Contemporary borders operate in ways that are more complex than in the past. They have been variously conceptualised as porous, shifting and solidified. Where a border may be open for some, for others it is an impenetrable wall. Combined with the mobility of geopolitical territorial formations that operate beyond legal frameworks, such as the formation of ISIS and the situation in Europe where borders are being opened and closed against agreed treaties, the very concept of the border is being radically questioned. We need new ways to make sense of these increasingly complex spaces. This proposal aims to develop a transdisciplinary research programme for mapping, analysing and intervening in border areas in the form of a digital atlas.

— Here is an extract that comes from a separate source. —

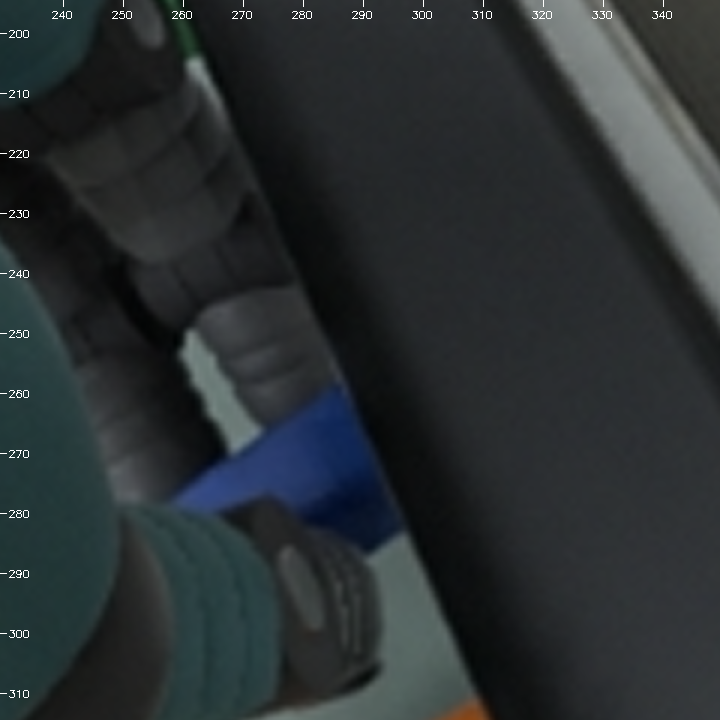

Topological Atlas is developed as a methodology for producing visual counter-geographies at border sites. It is ground breaking in its use of digital technologies combined with a participative approach that attends to those who are at the margins of traditional geopolitical inquiry. The project uses topology as conceptual framework and methodology to make maps that produce ‘seamless transitions’ from the space of the migrant to that of the security apparatus that creates barriers to her movement. In doing so it seeks to disrupt the cartographic norms that are being reinforced through the prevalence of GIS technology and mapping platforms such as Google Earth. It investigates forms of visual and co-produced research adapted to situations of crisis and proposes a new model for researching border areas beyond the current top-down international relations or security perspective. At the same time it acknowledges the intertwined relationship between the practice of academic inquiry, the knowledge it produces and what such knowledge can do.
The project is organised around the following research question: How can mapping be used to represent borders as topological entities through the experience of those who encounter them?